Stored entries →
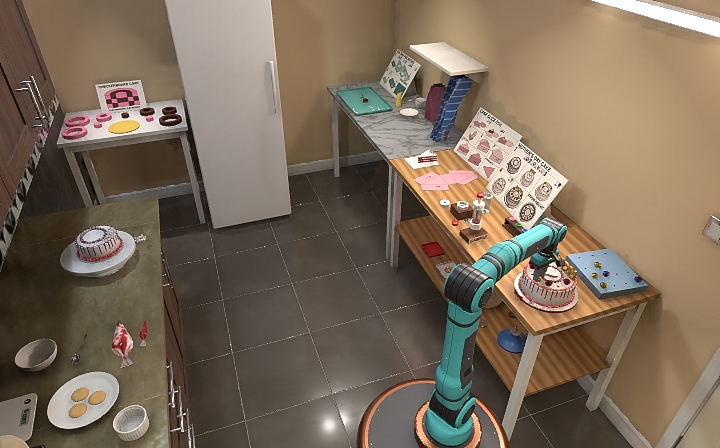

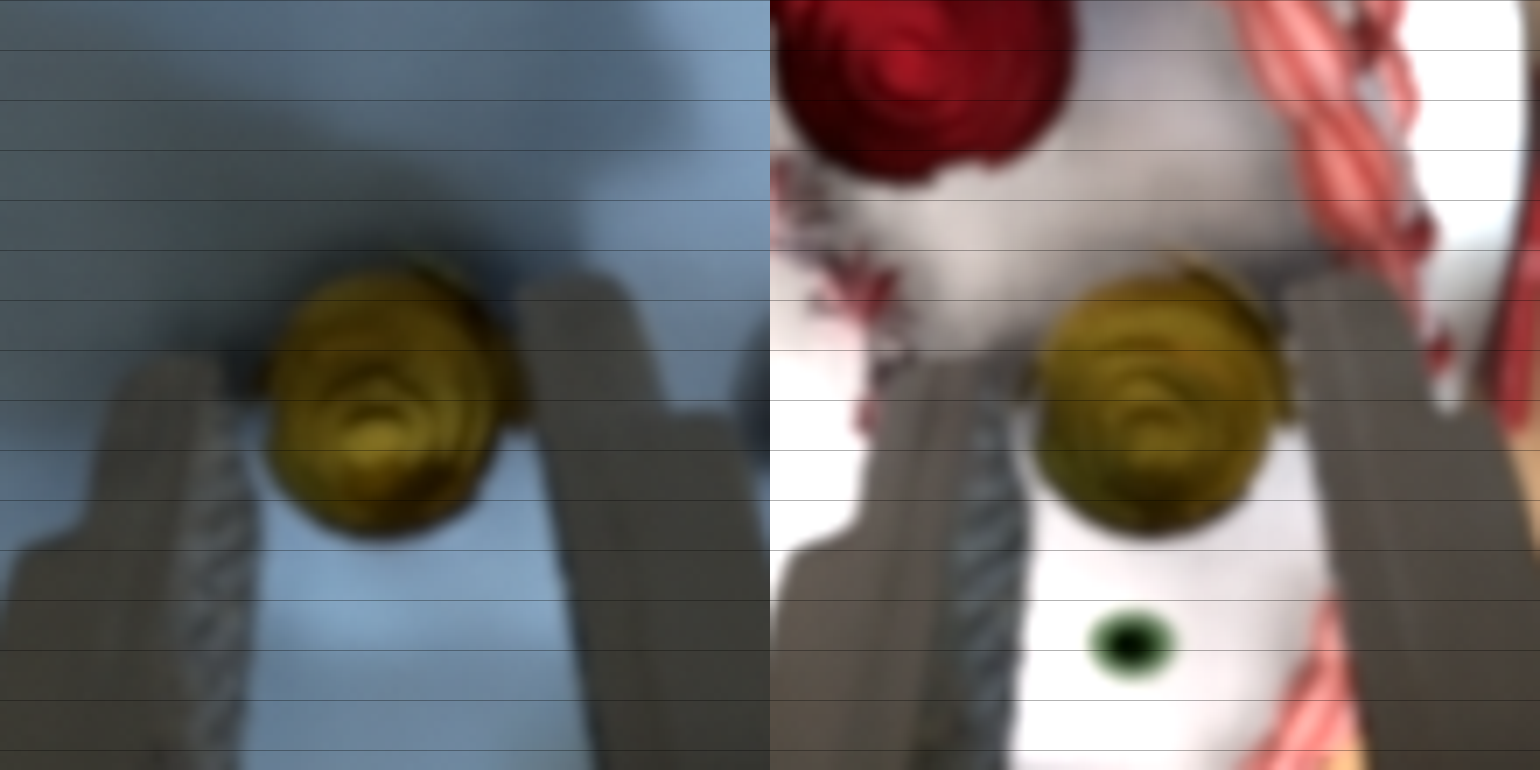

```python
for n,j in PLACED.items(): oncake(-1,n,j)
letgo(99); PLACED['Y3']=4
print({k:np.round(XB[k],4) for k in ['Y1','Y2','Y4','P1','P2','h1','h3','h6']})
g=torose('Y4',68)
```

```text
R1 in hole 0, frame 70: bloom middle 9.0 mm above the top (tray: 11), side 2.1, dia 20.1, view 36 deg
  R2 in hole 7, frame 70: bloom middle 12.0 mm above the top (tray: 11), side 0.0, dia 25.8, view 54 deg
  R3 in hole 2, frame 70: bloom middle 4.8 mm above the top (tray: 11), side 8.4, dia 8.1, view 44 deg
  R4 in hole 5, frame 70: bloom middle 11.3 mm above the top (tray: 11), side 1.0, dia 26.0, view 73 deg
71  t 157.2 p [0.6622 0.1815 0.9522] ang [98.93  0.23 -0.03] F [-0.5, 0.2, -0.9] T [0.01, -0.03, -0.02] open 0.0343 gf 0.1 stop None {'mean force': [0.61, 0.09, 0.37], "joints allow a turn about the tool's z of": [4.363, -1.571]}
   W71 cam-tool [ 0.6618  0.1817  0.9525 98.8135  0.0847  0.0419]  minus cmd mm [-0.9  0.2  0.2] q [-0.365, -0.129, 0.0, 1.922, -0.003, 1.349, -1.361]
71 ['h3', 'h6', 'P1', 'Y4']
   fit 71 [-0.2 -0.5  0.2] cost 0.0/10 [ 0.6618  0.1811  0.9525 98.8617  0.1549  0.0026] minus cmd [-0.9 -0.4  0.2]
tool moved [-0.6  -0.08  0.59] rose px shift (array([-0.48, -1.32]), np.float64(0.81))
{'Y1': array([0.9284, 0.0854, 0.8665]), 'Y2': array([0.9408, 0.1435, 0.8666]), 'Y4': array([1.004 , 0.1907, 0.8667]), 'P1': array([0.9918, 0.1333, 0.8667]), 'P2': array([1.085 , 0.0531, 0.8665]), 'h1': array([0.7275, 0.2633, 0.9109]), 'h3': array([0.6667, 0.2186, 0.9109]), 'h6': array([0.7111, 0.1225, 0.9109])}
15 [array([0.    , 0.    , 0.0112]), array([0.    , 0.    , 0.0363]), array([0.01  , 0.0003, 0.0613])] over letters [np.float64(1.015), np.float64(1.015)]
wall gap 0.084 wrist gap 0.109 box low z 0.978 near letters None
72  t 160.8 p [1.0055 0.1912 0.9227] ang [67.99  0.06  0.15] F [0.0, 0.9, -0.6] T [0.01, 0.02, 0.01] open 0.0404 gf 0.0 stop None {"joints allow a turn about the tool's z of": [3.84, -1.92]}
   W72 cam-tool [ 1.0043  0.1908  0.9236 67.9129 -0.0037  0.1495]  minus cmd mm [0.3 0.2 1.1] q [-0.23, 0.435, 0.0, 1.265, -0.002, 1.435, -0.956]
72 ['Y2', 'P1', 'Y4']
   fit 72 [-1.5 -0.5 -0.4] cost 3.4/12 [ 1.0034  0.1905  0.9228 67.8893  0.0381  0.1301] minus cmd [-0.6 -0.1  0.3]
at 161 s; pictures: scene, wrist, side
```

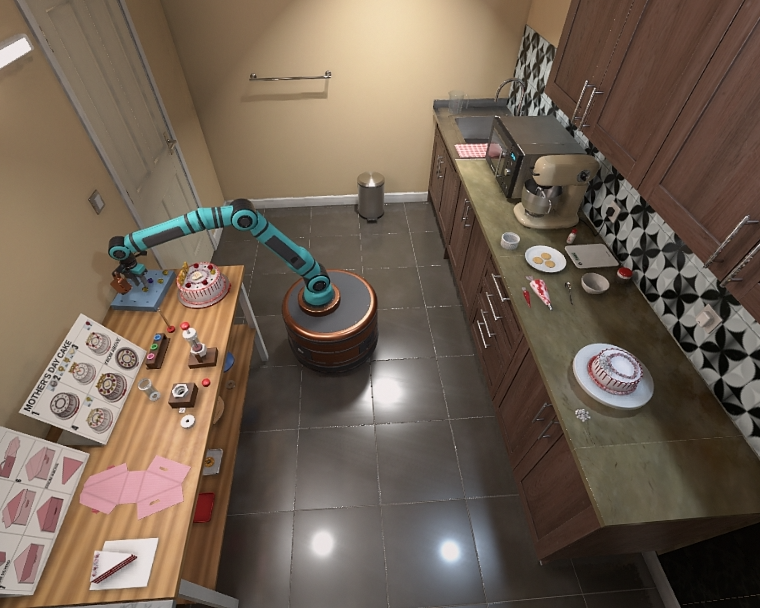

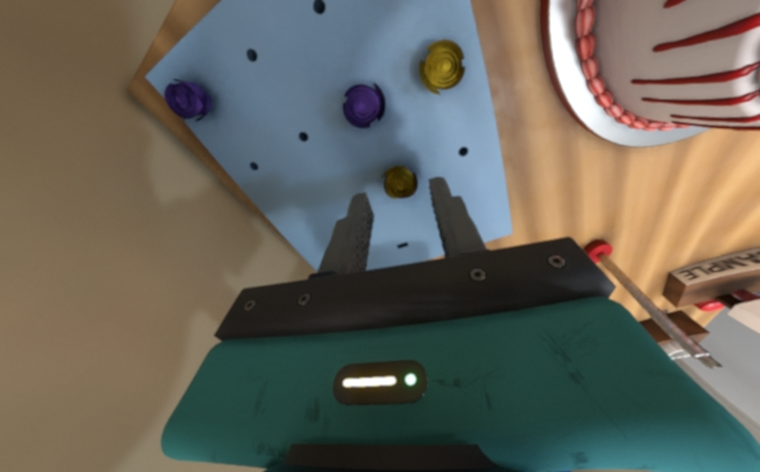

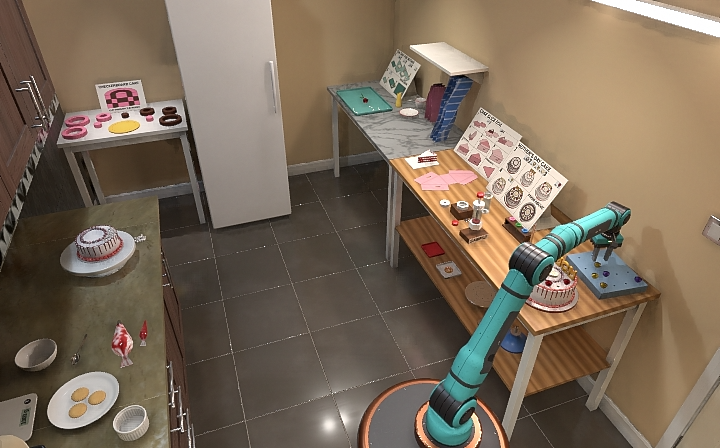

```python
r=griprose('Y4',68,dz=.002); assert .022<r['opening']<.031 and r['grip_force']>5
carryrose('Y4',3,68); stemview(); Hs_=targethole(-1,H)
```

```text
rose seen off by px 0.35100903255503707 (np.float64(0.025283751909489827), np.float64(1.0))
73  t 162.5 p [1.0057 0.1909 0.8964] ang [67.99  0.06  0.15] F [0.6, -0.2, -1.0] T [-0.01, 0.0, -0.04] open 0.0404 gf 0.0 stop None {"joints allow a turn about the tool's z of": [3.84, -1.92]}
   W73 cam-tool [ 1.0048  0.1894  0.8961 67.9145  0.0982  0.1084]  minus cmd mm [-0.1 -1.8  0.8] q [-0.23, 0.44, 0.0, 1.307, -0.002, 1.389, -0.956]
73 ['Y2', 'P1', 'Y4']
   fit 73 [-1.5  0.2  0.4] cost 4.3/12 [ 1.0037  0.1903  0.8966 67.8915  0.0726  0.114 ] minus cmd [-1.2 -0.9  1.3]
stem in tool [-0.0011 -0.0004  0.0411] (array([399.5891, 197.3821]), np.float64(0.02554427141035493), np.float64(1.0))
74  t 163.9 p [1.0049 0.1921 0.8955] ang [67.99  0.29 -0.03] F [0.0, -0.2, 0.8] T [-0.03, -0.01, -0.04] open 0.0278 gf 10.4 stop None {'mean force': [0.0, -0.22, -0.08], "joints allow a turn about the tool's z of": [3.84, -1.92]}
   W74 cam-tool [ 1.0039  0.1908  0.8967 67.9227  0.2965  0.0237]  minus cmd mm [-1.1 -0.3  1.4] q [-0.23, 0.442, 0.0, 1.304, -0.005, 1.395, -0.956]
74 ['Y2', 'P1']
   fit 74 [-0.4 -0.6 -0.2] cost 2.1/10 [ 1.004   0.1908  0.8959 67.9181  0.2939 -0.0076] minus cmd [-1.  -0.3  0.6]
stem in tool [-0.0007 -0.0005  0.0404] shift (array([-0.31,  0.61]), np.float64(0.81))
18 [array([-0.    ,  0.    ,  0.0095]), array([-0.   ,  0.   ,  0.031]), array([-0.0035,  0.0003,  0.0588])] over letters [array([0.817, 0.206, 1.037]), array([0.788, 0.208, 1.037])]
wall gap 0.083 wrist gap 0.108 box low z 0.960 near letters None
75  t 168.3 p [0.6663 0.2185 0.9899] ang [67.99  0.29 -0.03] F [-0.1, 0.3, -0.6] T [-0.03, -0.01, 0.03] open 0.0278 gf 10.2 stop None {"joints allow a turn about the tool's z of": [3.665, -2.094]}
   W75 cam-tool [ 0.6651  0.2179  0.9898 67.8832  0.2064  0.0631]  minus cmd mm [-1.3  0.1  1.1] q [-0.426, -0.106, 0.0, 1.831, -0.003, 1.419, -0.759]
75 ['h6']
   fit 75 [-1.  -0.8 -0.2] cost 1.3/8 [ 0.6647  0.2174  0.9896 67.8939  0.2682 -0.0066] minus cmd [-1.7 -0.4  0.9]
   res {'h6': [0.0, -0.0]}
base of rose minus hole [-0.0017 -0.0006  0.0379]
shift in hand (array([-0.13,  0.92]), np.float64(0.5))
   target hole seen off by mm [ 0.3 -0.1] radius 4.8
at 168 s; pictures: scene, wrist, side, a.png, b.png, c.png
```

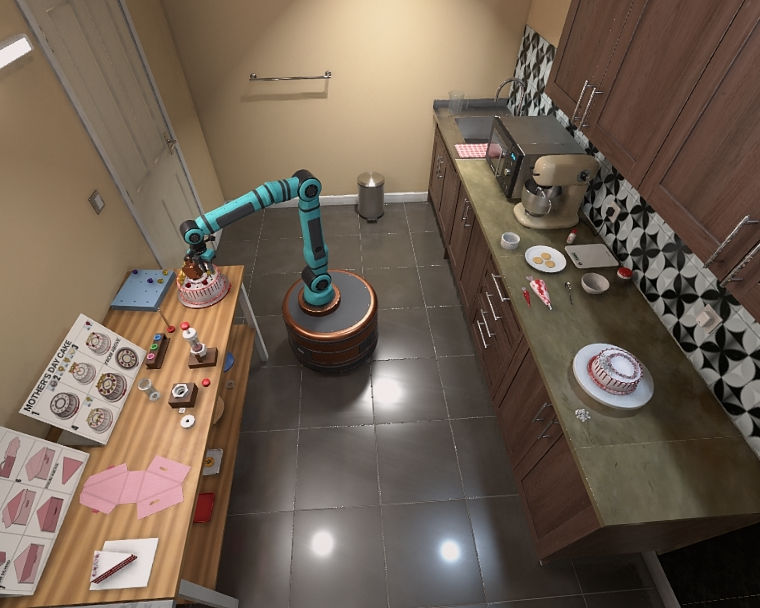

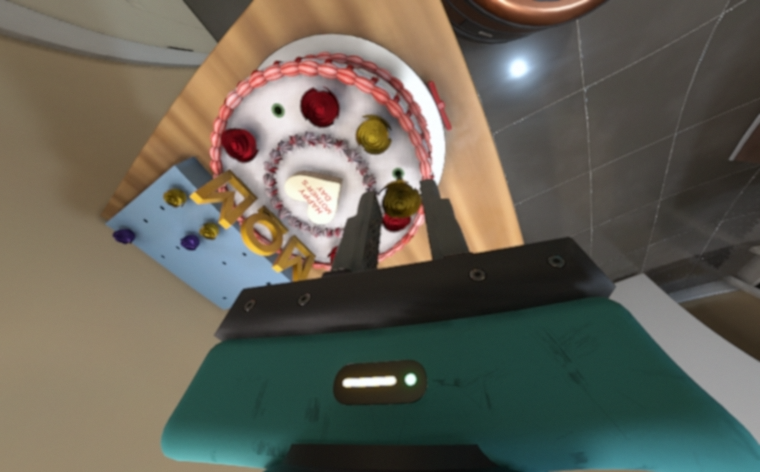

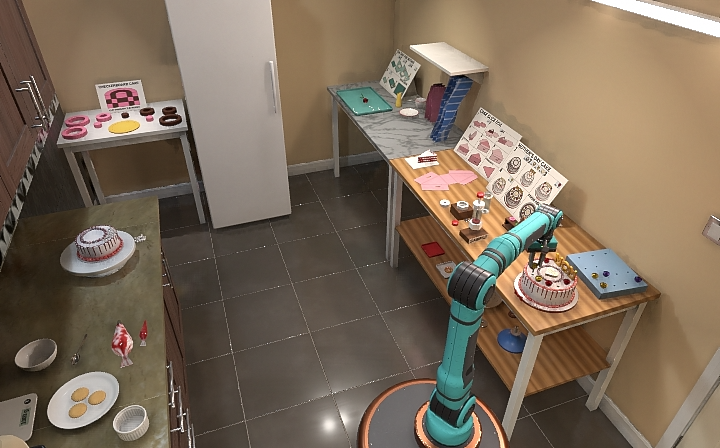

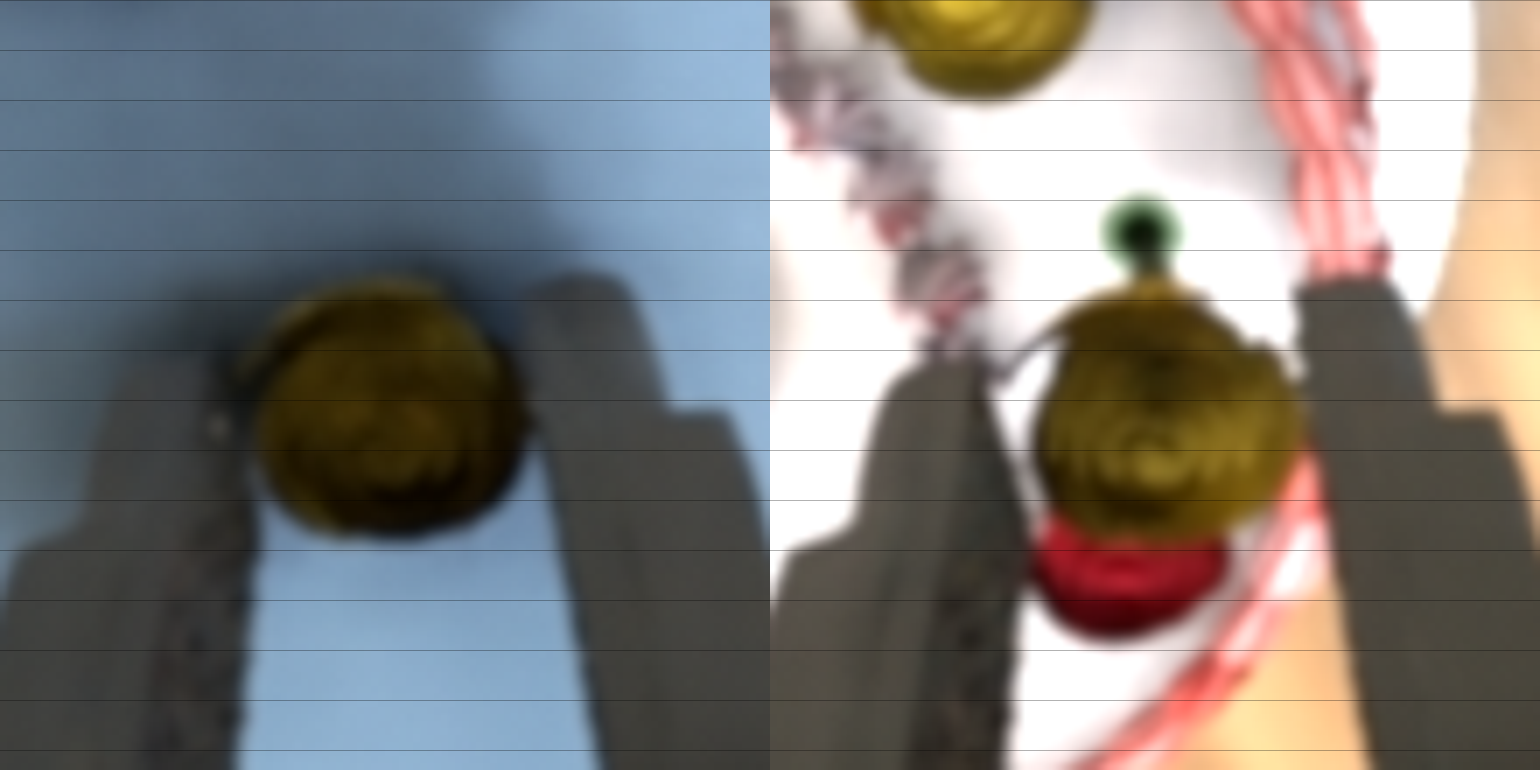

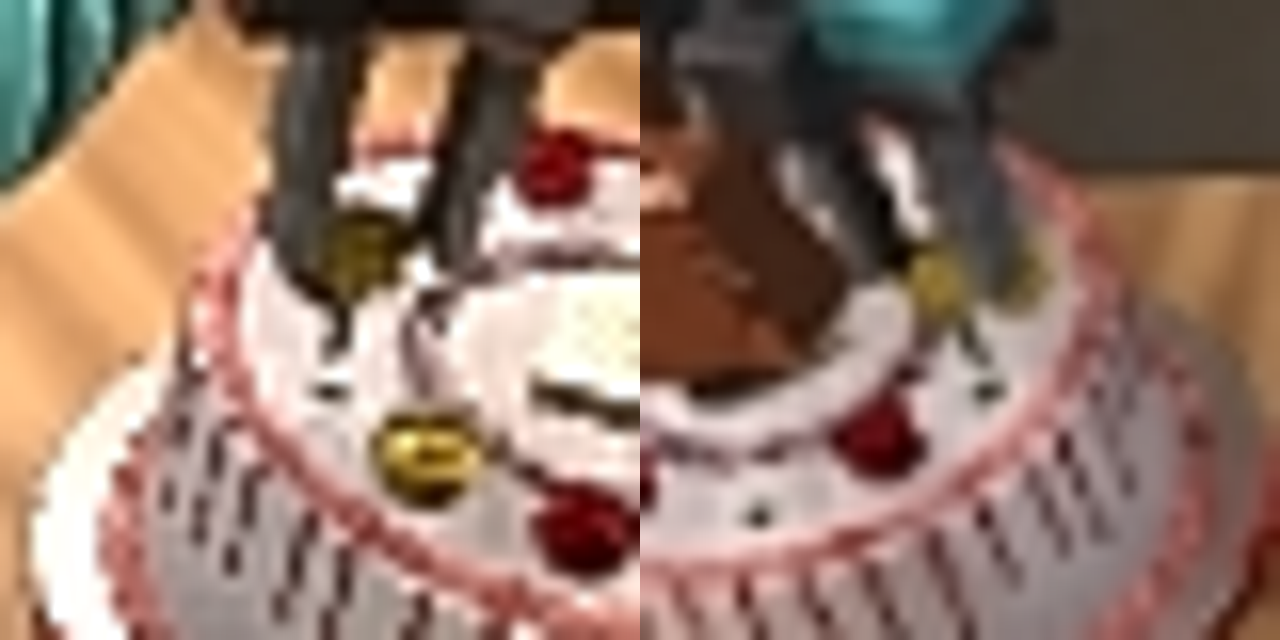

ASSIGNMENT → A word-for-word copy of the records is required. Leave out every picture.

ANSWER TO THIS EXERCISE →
```python
for n,j in PLACED.items(): oncake(-1,n,j)
letgo(99); PLACED['Y3']=4
print({k:np.round(XB[k],4) for k in ['Y1','Y2','Y4','P1','P2','h1','h3','h6']})
g=torose('Y4',68)
```

```text
R1 in hole 0, frame 70: bloom middle 9.0 mm above the top (tray: 11), side 2.1, dia 20.1, view 36 deg
  R2 in hole 7, frame 70: bloom middle 12.0 mm above the top (tray: 11), side 0.0, dia 25.8, view 54 deg
  R3 in hole 2, frame 70: bloom middle 4.8 mm above the top (tray: 11), side 8.4, dia 8.1, view 44 deg
  R4 in hole 5, frame 70: bloom middle 11.3 mm above the top (tray: 11), side 1.0, dia 26.0, view 73 deg
71  t 157.2 p [0.6622 0.1815 0.9522] ang [98.93  0.23 -0.03] F [-0.5, 0.2, -0.9] T [0.01, -0.03, -0.02] open 0.0343 gf 0.1 stop None {'mean force': [0.61, 0.09, 0.37], "joints allow a turn about the tool's z of": [4.363, -1.571]}
   W71 cam-tool [ 0.6618  0.1817  0.9525 98.8135  0.0847  0.0419]  minus cmd mm [-0.9  0.2  0.2] q [-0.365, -0.129, 0.0, 1.922, -0.003, 1.349, -1.361]
71 ['h3', 'h6', 'P1', 'Y4']
   fit 71 [-0.2 -0.5  0.2] cost 0.0/10 [ 0.6618  0.1811  0.9525 98.8617  0.1549  0.0026] minus cmd [-0.9 -0.4  0.2]
tool moved [-0.6  -0.08  0.59] rose px shift (array([-0.48, -1.32]), np.float64(0.81))
{'Y1': array([0.9284, 0.0854, 0.8665]), 'Y2': array([0.9408, 0.1435, 0.8666]), 'Y4': array([1.004 , 0.1907, 0.8667]), 'P1': array([0.9918, 0.1333, 0.8667]), 'P2': array([1.085 , 0.0531, 0.8665]), 'h1': array([0.7275, 0.2633, 0.9109]), 'h3': array([0.6667, 0.2186, 0.9109]), 'h6': array([0.7111, 0.1225, 0.9109])}
15 [array([0.    , 0.    , 0.0112]), array([0.    , 0.    , 0.0363]), array([0.01  , 0.0003, 0.0613])] over letters [np.float64(1.015), np.float64(1.015)]
wall gap 0.084 wrist gap 0.109 box low z 0.978 near letters None
72  t 160.8 p [1.0055 0.1912 0.9227] ang [67.99  0.06  0.15] F [0.0, 0.9, -0.6] T [0.01, 0.02, 0.01] open 0.0404 gf 0.0 stop None {"joints allow a turn about the tool's z of": [3.84, -1.92]}
   W72 cam-tool [ 1.0043  0.1908  0.9236 67.9129 -0.0037  0.1495]  minus cmd mm [0.3 0.2 1.1] q [-0.23, 0.435, 0.0, 1.265, -0.002, 1.435, -0.956]
72 ['Y2', 'P1', 'Y4']
   fit 72 [-1.5 -0.5 -0.4] cost 3.4/12 [ 1.0034  0.1905  0.9228 67.8893  0.0381  0.1301] minus cmd [-0.6 -0.1  0.3]
at 161 s; pictures: scene, wrist, side
```




```python
r=griprose('Y4',68,dz=.002); assert .022<r['opening']<.031 and r['grip_force']>5
carryrose('Y4',3,68); stemview(); Hs_=targethole(-1,H)
```

```text
rose seen off by px 0.35100903255503707 (np.float64(0.025283751909489827), np.float64(1.0))
73  t 162.5 p [1.0057 0.1909 0.8964] ang [67.99  0.06  0.15] F [0.6, -0.2, -1.0] T [-0.01, 0.0, -0.04] open 0.0404 gf 0.0 stop None {"joints allow a turn about the tool's z of": [3.84, -1.92]}
   W73 cam-tool [ 1.0048  0.1894  0.8961 67.9145  0.0982  0.1084]  minus cmd mm [-0.1 -1.8  0.8] q [-0.23, 0.44, 0.0, 1.307, -0.002, 1.389, -0.956]
73 ['Y2', 'P1', 'Y4']
   fit 73 [-1.5  0.2  0.4] cost 4.3/12 [ 1.0037  0.1903  0.8966 67.8915  0.0726  0.114 ] minus cmd [-1.2 -0.9  1.3]
stem in tool [-0.0011 -0.0004  0.0411] (array([399.5891, 197.3821]), np.float64(0.02554427141035493), np.float64(1.0))
74  t 163.9 p [1.0049 0.1921 0.8955] ang [67.99  0.29 -0.03] F [0.0, -0.2, 0.8] T [-0.03, -0.01, -0.04] open 0.0278 gf 10.4 stop None {'mean force': [0.0, -0.22, -0.08], "joints allow a turn about the tool's z of": [3.84, -1.92]}
   W74 cam-tool [ 1.0039  0.1908  0.8967 67.9227  0.2965  0.0237]  minus cmd mm [-1.1 -0.3  1.4] q [-0.23, 0.442, 0.0, 1.304, -0.005, 1.395, -0.956]
74 ['Y2', 'P1']
   fit 74 [-0.4 -0.6 -0.2] cost 2.1/10 [ 1.004   0.1908  0.8959 67.9181  0.2939 -0.0076] minus cmd [-1.  -0.3  0.6]
stem in tool [-0.0007 -0.0005  0.0404] shift (array([-0.31,  0.61]), np.float64(0.81))
18 [array([-0.    ,  0.    ,  0.0095]), array([-0.   ,  0.   ,  0.031]), array([-0.0035,  0.0003,  0.0588])] over letters [array([0.817, 0.206, 1.037]), array([0.788, 0.208, 1.037])]
wall gap 0.083 wrist gap 0.108 box low z 0.960 near letters None
75  t 168.3 p [0.6663 0.2185 0.9899] ang [67.99  0.29 -0.03] F [-0.1, 0.3, -0.6] T [-0.03, -0.01, 0.03] open 0.0278 gf 10.2 stop None {"joints allow a turn about the tool's z of": [3.665, -2.094]}
   W75 cam-tool [ 0.6651  0.2179  0.9898 67.8832  0.2064  0.0631]  minus cmd mm [-1.3  0.1  1.1] q [-0.426, -0.106, 0.0, 1.831, -0.003, 1.419, -0.759]
75 ['h6']
   fit 75 [-1.  -0.8 -0.2] cost 1.3/8 [ 0.6647  0.2174  0.9896 67.8939  0.2682 -0.0066] minus cmd [-1.7 -0.4  0.9]
   res {'h6': [0.0, -0.0]}
base of rose minus hole [-0.0017 -0.0006  0.0379]
shift in hand (array([-0.13,  0.92]), np.float64(0.5))
   target hole seen off by mm [ 0.3 -0.1] radius 4.8
at 168 s; pictures: scene, wrist, side, a.png, b.png, c.png
```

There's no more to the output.